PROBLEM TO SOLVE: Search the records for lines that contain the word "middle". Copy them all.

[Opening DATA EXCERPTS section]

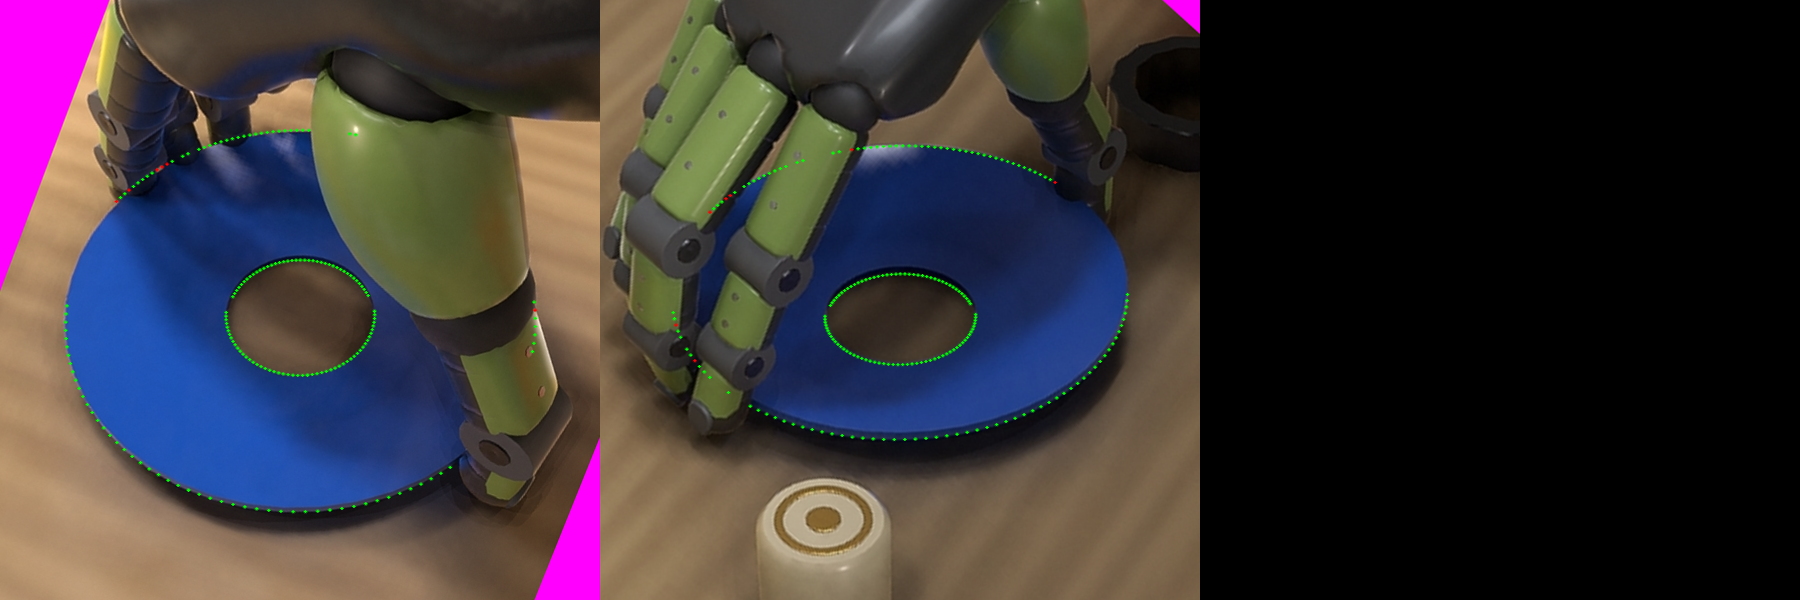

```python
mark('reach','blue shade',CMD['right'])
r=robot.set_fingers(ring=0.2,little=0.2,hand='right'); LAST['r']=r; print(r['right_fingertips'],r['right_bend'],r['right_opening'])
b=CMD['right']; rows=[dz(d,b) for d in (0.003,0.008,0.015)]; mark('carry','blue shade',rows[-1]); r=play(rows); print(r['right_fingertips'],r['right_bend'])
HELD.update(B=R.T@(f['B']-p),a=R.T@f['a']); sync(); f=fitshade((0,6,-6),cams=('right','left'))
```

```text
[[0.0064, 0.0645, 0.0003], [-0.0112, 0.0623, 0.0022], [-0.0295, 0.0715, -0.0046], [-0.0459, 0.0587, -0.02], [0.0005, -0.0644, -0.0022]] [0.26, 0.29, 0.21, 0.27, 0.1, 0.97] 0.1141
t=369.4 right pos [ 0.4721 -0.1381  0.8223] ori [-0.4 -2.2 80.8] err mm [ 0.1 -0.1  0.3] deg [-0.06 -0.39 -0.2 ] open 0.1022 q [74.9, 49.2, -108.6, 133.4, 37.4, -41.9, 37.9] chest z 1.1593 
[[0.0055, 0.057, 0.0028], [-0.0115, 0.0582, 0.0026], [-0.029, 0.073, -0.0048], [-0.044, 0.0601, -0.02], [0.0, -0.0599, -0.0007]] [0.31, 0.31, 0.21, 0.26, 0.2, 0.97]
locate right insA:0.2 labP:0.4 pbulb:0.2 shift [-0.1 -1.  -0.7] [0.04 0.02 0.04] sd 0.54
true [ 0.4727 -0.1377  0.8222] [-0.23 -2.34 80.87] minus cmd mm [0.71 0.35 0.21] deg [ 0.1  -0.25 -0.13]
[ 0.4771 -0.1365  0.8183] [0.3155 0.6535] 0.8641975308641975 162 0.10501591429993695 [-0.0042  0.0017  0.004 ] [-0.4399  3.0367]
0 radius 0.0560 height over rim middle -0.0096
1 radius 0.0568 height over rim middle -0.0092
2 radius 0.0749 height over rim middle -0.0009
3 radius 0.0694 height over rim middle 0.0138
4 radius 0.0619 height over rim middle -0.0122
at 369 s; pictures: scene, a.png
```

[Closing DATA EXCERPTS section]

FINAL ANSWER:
0 radius 0.0560 height over rim middle -0.0096
1 radius 0.0568 height over rim middle -0.0092
2 radius 0.0749 height over rim middle -0.0009
3 radius 0.0694 height over rim middle 0.0138
4 radius 0.0619 height over rim middle -0.0122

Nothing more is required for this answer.